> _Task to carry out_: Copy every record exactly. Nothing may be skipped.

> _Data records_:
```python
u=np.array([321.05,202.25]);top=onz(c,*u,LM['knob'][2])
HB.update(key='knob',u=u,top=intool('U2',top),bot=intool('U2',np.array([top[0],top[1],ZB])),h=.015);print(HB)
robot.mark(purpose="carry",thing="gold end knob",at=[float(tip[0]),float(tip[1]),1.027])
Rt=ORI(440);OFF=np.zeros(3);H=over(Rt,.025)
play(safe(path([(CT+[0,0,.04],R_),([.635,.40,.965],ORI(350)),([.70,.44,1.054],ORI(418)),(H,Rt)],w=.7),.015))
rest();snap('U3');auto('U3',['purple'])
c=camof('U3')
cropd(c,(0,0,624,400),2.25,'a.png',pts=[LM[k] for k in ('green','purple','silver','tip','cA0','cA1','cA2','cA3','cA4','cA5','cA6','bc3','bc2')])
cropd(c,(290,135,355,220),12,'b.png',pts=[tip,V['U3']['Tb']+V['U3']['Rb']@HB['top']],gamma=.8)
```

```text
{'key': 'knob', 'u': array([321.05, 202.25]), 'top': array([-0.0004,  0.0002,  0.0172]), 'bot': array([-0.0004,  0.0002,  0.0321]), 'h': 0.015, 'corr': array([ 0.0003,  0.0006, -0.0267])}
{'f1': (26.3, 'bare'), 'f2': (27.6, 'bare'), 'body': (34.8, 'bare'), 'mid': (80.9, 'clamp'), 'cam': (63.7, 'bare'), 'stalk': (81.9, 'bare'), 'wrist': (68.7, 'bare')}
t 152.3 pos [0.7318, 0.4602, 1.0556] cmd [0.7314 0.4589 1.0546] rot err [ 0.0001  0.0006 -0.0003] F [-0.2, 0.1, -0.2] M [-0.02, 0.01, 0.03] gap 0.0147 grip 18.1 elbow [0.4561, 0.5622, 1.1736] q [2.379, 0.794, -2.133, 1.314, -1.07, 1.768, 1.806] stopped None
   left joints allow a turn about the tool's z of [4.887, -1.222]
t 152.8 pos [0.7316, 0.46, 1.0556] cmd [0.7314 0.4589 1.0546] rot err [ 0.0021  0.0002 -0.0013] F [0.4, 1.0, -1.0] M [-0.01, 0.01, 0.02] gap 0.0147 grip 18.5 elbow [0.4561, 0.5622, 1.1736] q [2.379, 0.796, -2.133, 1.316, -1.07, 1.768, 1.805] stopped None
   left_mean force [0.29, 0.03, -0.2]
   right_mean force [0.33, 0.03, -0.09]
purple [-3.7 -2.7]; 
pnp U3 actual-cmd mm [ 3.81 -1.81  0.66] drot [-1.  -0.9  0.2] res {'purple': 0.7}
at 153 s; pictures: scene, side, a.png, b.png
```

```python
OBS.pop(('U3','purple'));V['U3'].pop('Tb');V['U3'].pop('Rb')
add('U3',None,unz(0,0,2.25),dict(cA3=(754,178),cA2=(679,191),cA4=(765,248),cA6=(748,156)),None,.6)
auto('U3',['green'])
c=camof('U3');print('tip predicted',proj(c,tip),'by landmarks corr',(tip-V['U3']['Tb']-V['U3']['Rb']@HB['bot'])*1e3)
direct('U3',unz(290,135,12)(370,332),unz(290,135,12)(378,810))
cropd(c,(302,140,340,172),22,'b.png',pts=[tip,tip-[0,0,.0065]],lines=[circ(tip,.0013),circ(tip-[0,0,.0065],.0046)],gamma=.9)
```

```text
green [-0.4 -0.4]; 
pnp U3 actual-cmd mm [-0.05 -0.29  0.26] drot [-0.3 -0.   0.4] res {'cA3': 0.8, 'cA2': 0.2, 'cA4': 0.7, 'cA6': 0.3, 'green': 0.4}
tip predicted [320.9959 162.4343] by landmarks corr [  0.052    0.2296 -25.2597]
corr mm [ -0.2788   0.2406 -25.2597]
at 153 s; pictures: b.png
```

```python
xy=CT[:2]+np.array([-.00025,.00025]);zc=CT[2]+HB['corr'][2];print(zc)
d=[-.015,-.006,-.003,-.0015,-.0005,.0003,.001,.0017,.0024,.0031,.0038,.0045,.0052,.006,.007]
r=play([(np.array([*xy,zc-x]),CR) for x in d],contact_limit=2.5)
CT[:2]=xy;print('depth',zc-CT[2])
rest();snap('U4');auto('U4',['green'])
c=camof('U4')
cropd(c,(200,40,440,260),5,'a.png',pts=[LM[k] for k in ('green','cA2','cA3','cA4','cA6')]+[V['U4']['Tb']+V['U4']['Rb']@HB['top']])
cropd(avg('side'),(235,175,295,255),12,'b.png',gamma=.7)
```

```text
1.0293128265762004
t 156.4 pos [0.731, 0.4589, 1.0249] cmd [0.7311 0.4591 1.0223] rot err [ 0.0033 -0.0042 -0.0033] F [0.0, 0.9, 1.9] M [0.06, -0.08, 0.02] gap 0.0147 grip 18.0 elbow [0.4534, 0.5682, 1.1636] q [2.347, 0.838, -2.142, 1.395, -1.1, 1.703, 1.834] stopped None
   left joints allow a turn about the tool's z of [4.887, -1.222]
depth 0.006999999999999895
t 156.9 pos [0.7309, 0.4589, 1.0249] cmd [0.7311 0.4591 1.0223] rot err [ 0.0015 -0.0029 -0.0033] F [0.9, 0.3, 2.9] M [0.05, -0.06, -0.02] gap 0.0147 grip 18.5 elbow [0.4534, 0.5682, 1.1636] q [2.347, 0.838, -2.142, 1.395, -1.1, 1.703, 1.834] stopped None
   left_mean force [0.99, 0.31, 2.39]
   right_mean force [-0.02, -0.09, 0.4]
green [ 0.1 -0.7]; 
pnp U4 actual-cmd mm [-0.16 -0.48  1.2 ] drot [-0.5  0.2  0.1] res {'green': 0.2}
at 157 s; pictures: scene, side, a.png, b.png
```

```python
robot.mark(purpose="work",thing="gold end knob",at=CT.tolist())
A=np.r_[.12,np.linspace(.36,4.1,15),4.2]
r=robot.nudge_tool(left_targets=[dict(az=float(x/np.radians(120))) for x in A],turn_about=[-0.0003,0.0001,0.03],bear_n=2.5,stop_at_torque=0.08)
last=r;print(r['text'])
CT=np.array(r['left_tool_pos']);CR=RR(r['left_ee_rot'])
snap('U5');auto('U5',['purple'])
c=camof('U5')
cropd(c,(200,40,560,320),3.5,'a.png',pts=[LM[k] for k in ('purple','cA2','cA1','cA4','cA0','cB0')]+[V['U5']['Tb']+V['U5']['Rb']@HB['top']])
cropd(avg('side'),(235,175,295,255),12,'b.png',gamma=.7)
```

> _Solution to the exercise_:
```python
u=np.array([321.05,202.25]);top=onz(c,*u,LM['knob'][2])
HB.update(key='knob',u=u,top=intool('U2',top),bot=intool('U2',np.array([top[0],top[1],ZB])),h=.015);print(HB)
robot.mark(purpose="carry",thing="gold end knob",at=[float(tip[0]),float(tip[1]),1.027])
Rt=ORI(440);OFF=np.zeros(3);H=over(Rt,.025)
play(safe(path([(CT+[0,0,.04],R_),([.635,.40,.965],ORI(350)),([.70,.44,1.054],ORI(418)),(H,Rt)],w=.7),.015))
rest();snap('U3');auto('U3',['purple'])
c=camof('U3')
cropd(c,(0,0,624,400),2.25,'a.png',pts=[LM[k] for k in ('green','purple','silver','tip','cA0','cA1','cA2','cA3','cA4','cA5','cA6','bc3','bc2')])
cropd(c,(290,135,355,220),12,'b.png',pts=[tip,V['U3']['Tb']+V['U3']['Rb']@HB['top']],gamma=.8)
```

```text
{'key': 'knob', 'u': array([321.05, 202.25]), 'top': array([-0.0004,  0.0002,  0.0172]), 'bot': array([-0.0004,  0.0002,  0.0321]), 'h': 0.015, 'corr': array([ 0.0003,  0.0006, -0.0267])}
{'f1': (26.3, 'bare'), 'f2': (27.6, 'bare'), 'body': (34.8, 'bare'), 'mid': (80.9, 'clamp'), 'cam': (63.7, 'bare'), 'stalk': (81.9, 'bare'), 'wrist': (68.7, 'bare')}
t 152.3 pos [0.7318, 0.4602, 1.0556] cmd [0.7314 0.4589 1.0546] rot err [ 0.0001  0.0006 -0.0003] F [-0.2, 0.1, -0.2] M [-0.02, 0.01, 0.03] gap 0.0147 grip 18.1 elbow [0.4561, 0.5622, 1.1736] q [2.379, 0.794, -2.133, 1.314, -1.07, 1.768, 1.806] stopped None
   left joints allow a turn about the tool's z of [4.887, -1.222]
t 152.8 pos [0.7316, 0.46, 1.0556] cmd [0.7314 0.4589 1.0546] rot err [ 0.0021  0.0002 -0.0013] F [0.4, 1.0, -1.0] M [-0.01, 0.01, 0.02] gap 0.0147 grip 18.5 elbow [0.4561, 0.5622, 1.1736] q [2.379, 0.796, -2.133, 1.316, -1.07, 1.768, 1.805] stopped None
   left_mean force [0.29, 0.03, -0.2]
   right_mean force [0.33, 0.03, -0.09]
purple [-3.7 -2.7]; 
pnp U3 actual-cmd mm [ 3.81 -1.81  0.66] drot [-1.  -0.9  0.2] res {'purple': 0.7}
at 153 s; pictures: scene, side, a.png, b.png
```

```python
OBS.pop(('U3','purple'));V['U3'].pop('Tb');V['U3'].pop('Rb')
add('U3',None,unz(0,0,2.25),dict(cA3=(754,178),cA2=(679,191),cA4=(765,248),cA6=(748,156)),None,.6)
auto('U3',['green'])
c=camof('U3');print('tip predicted',proj(c,tip),'by landmarks corr',(tip-V['U3']['Tb']-V['U3']['Rb']@HB['bot'])*1e3)
direct('U3',unz(290,135,12)(370,332),unz(290,135,12)(378,810))
cropd(c,(302,140,340,172),22,'b.png',pts=[tip,tip-[0,0,.0065]],lines=[circ(tip,.0013),circ(tip-[0,0,.0065],.0046)],gamma=.9)
```

```text
green [-0.4 -0.4]; 
pnp U3 actual-cmd mm [-0.05 -0.29  0.26] drot [-0.3 -0.   0.4] res {'cA3': 0.8, 'cA2': 0.2, 'cA4': 0.7, 'cA6': 0.3, 'green': 0.4}
tip predicted [320.9959 162.4343] by landmarks corr [  0.052    0.2296 -25.2597]
corr mm [ -0.2788   0.2406 -25.2597]
at 153 s; pictures: b.png
```

```python
xy=CT[:2]+np.array([-.00025,.00025]);zc=CT[2]+HB['corr'][2];print(zc)
d=[-.015,-.006,-.003,-.0015,-.0005,.0003,.001,.0017,.0024,.0031,.0038,.0045,.0052,.006,.007]
r=play([(np.array([*xy,zc-x]),CR) for x in d],contact_limit=2.5)
CT[:2]=xy;print('depth',zc-CT[2])
rest();snap('U4');auto('U4',['green'])
c=camof('U4')
cropd(c,(200,40,440,260),5,'a.png',pts=[LM[k] for k in ('green','cA2','cA3','cA4','cA6')]+[V['U4']['Tb']+V['U4']['Rb']@HB['top']])
cropd(avg('side'),(235,175,295,255),12,'b.png',gamma=.7)
```

```text
1.0293128265762004
t 156.4 pos [0.731, 0.4589, 1.0249] cmd [0.7311 0.4591 1.0223] rot err [ 0.0033 -0.0042 -0.0033] F [0.0, 0.9, 1.9] M [0.06, -0.08, 0.02] gap 0.0147 grip 18.0 elbow [0.4534, 0.5682, 1.1636] q [2.347, 0.838, -2.142, 1.395, -1.1, 1.703, 1.834] stopped None
   left joints allow a turn about the tool's z of [4.887, -1.222]
depth 0.006999999999999895
t 156.9 pos [0.7309, 0.4589, 1.0249] cmd [0.7311 0.4591 1.0223] rot err [ 0.0015 -0.0029 -0.0033] F [0.9, 0.3, 2.9] M [0.05, -0.06, -0.02] gap 0.0147 grip 18.5 elbow [0.4534, 0.5682, 1.1636] q [2.347, 0.838, -2.142, 1.395, -1.1, 1.703, 1.834] stopped None
   left_mean force [0.99, 0.31, 2.39]
   right_mean force [-0.02, -0.09, 0.4]
green [ 0.1 -0.7]; 
pnp U4 actual-cmd mm [-0.16 -0.48  1.2 ] drot [-0.5  0.2  0.1] res {'green': 0.2}
at 157 s; pictures: scene, side, a.png, b.png
```

```python
robot.mark(purpose="work",thing="gold end knob",at=CT.tolist())
A=np.r_[.12,np.linspace(.36,4.1,15),4.2]
r=robot.nudge_tool(left_targets=[dict(az=float(x/np.radians(120))) for x in A],turn_about=[-0.0003,0.0001,0.03],bear_n=2.5,stop_at_torque=0.08)
last=r;print(r['text'])
CT=np.array(r['left_tool_pos']);CR=RR(r['left_ee_rot'])
snap('U5');auto('U5',['purple'])
c=camof('U5')
cropd(c,(200,40,560,320),3.5,'a.png',pts=[LM[k] for k in ('purple','cA2','cA1','cA4','cA0','cB0')]+[V['U5']['Tb']+V['U5']['Rb']@HB['top']])
cropd(avg('side'),(235,175,295,255),12,'b.png',gamma=.7)
```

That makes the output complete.